When I was kidnapped, what hurt most is that I believed everything this attacker was saying to me, because he triggered all the shame I already felt.
And as far as my motivational guilt goes, I can choose not to prove, please, perform… or take on people as projects.
I am worthy simply because I’m here and the past cannot be fixed – it can only be reframed.
If we don’t reframe our past, we are bound to relive it. When we reframe it, we can release the pain and find acceptance.
I look back at in my life when I…
Wasn’t aware of my own boundaries
Wouldn’t prioritize my safety…
… and what do you know? I was believing I could have some type of control (that silly illusion).

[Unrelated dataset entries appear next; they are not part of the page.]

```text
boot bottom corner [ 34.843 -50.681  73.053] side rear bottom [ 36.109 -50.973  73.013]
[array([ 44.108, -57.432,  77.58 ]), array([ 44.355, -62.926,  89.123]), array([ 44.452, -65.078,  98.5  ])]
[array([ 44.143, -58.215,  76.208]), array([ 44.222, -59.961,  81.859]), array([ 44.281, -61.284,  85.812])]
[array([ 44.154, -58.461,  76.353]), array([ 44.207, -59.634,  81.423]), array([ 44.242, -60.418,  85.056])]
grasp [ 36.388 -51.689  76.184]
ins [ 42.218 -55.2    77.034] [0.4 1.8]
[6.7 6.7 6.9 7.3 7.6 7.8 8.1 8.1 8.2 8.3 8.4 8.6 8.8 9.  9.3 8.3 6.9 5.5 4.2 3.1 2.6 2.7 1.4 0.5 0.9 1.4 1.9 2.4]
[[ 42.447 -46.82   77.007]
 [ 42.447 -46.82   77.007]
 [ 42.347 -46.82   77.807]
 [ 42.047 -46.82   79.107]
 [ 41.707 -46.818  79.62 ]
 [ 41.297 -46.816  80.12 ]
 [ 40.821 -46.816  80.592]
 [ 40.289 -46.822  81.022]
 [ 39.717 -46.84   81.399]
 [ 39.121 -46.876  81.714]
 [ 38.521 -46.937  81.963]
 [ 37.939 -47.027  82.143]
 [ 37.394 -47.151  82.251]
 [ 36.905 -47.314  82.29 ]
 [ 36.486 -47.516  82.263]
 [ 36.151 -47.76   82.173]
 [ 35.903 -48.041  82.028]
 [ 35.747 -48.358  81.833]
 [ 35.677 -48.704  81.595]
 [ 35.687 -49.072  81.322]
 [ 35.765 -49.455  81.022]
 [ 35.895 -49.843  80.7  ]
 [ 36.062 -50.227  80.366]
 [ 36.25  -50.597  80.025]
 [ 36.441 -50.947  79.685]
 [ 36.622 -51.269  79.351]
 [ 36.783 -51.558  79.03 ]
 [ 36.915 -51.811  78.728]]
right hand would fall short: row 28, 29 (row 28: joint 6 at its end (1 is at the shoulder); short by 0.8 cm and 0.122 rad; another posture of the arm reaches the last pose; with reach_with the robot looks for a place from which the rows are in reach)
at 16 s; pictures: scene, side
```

I stayed in awful situations way too long, obsessed that I could somehow make it work — FIX IT!
Now I see that scene of the past I described to you in detail and I have so much compassion, love, and awe for my 9-year-old self.
Even though she didn’t realize that she was whole, no matter who leaves – or stays, her resilience, grit, and the radical faith that allowed her to keep fighting fill my heart with gratitude.
The Two Most Important Things To Stop Sabotaging Your Happiness
When I allowed myself to consciously work on releasing the self-blame that was sabotaging my happiness and the obsession and compulsion to want to rescue others at my own expense, I realized there are two things I can do – and you too – in our journey to recovery.
The two most important things you can do to heal from traumatic experiences are:
#1 ~ Staying true to yourself
#2 ~ Taking care of yourself
Everything else is none of your business: because what others do or don’t do is not your fault, and it isn’t your responsibility to fix it.
This is tricky in motherhood, I know. What we’re talking about is more of a practice than an outcome.
And what about others?
Well, that’s taken care of.
In the Bible, Jesus says that there are two Great commandments: to love God and to love others (as we love ourselves).
The lies you believe about yourself and the world and the masks you put on to try to fix it are not only sabotaging your happiness but are also a barrier to your access to the Intelligence that is in control and your ability to love.
Taking care of our mental health is not only about life satisfaction, it’s really about being in a place where we can love others.
Staying true to who you are is your biggest contribution to the world because you are a Child of God, and love your Divine nature, your core essence.